Mumiy Troll formed in the USSR in the early 80’s in the remote, far eastern port city of Vladivostok. The band, started by lead singer and guitarist Ilya Lagutenko, recorded and even played in people’s bedrooms during that time but didn’t really hit it big until after the collapse of the Soviet Union. Having left Russia to work in both London and China, Lagutenko returned to record and release the band’s first official album in 1997. The album, introducing the band’s signature “rokapops” sound, was a hit.
“Basically in six months, it played everywhere. So we started touring, and have continued touring since—it never stops,” chuckles Ilya.

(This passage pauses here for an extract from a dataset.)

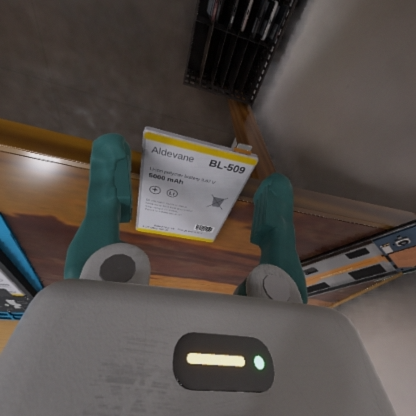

Which leads us back to now and Mumiy Troll more than halfway through their first full American tour, in preparation for their first American release, Comrade Ambassador, an anthology of songs from their last two Russian albums.
Before the show, Lagutenko talks about the rock music scene in Vladivostok during the Soviet Union (almost non-existent), about the music in his home growing up (his mom had the “solo albums of John Lennon, Paul McCartney, but no Beatles albums, for some reason”), and the first time he heard Elvis Presley and Deep Purple, the English band that was freakishly popular in the USSR and are reportedly current Russian president Dmitry Medvedev’s favorite group.

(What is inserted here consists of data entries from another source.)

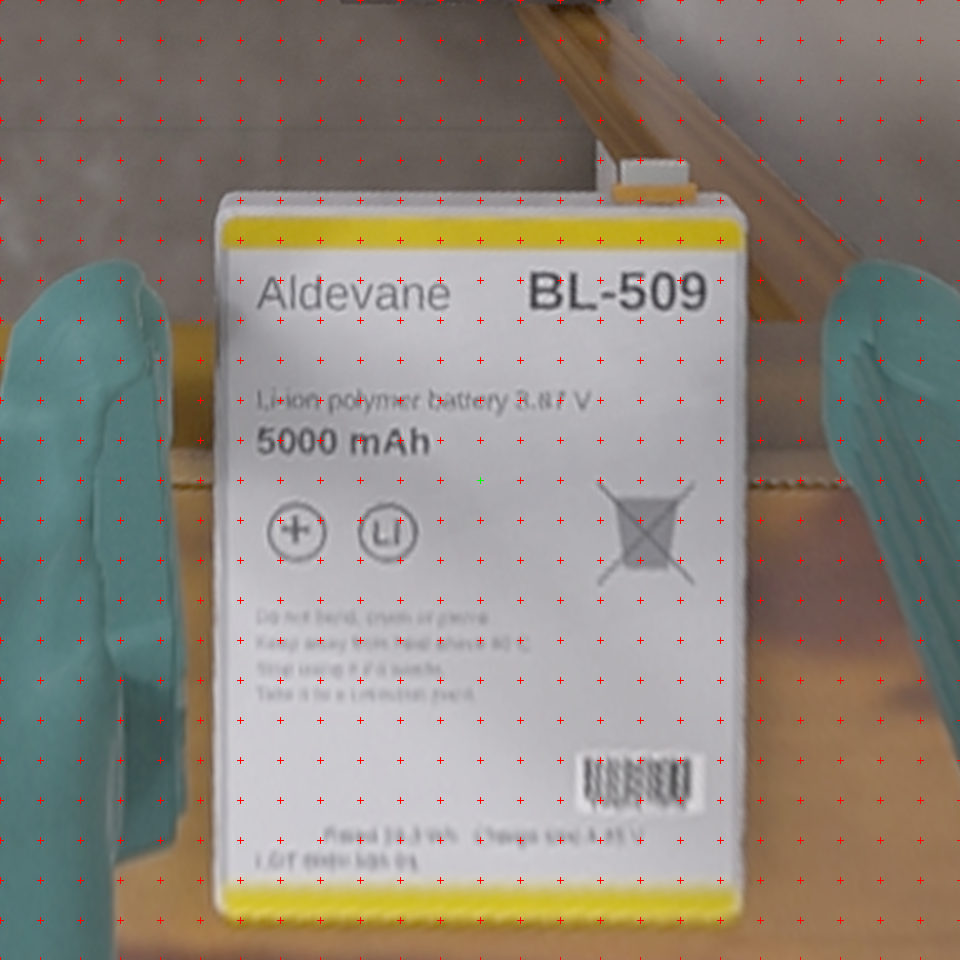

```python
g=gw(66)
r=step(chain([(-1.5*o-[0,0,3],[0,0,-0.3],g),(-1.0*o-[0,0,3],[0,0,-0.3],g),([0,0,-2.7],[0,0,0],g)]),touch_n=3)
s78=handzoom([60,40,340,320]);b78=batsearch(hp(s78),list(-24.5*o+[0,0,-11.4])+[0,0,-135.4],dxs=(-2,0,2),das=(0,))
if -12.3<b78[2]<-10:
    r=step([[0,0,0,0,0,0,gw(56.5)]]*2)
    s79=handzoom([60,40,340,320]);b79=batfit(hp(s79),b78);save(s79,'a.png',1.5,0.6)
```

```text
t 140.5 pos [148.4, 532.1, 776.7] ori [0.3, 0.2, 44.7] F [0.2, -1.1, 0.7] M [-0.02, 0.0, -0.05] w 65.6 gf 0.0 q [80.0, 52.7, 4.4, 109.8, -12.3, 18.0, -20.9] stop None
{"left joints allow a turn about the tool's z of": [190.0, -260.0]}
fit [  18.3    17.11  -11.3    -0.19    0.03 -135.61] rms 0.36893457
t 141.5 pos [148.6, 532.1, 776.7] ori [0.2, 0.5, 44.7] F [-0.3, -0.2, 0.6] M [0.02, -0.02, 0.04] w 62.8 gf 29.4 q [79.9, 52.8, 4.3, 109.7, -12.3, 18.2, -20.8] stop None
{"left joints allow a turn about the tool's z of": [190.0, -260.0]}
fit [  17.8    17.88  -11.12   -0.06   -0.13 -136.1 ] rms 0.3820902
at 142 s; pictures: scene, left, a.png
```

When his mom took him to a foreign film festival screening of the 1973 Malcolm McDowell film “O Lucky Man!”, Ilya knew music was for him. “To be honest, I didn’t understand anything, because I was eight or nine, but I still remember when the movie started, and you got this guy who played keyboards for the Animals [Alan Price], and he played this song, and it totally blew my mind. This image of this band playing guitars and keyboard, and I was, like, whatever it is, I want to be that guy.”
Now eight (official) albums, arena tours, and MTV Russia’s “Legend of MTV” award later, Ilya and the band are finally ready to take over America.

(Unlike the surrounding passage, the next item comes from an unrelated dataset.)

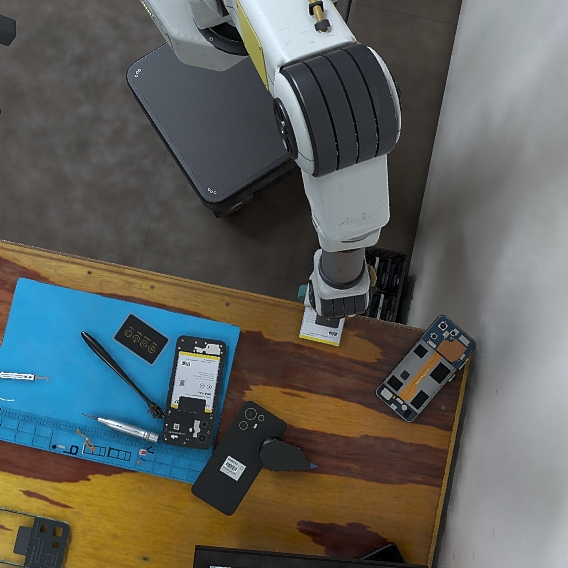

“You hear everywhere the world is changing, America is changing, America is more open to the world, so we have to look at things differently now. Why not Russian rock?” muses Ilya, the band having begun their tour in DC the day after the presidential inauguration.
Whether they will succeed is hard to say. But the excitement of being able to cross America—the place where rock and roll was invented—on a tour bus and play in clubs every night, Lagutenko assures me, is more than worth the effort.
When Mumiy Troll finally takes the stage, the half-capacity crowd of about 200 Russians makes up for their relatively small number with a large amount of raw energy. A giant, thuggish man with a shaved head and big trench coat throws his arm around his friend, and they both swing back and forth, totally drunk and deliriously happy. Later, more men join together in a long fraternal chorus line, swinging side to side, as Ilya and the band jam through a fast and melodic set. While bromance dominates the mood, the female fans are no less enthusiastic, loudly singing and dancing along to their favorite Russian rockers.
Ilya tells the crowd about the long journey that has brought the band from far away Vladivostok all the way to Portland. But looking out at the sea of camera phones and ecstatic faces, an outsider can wonder only one thing: why don’t they make that journey more often?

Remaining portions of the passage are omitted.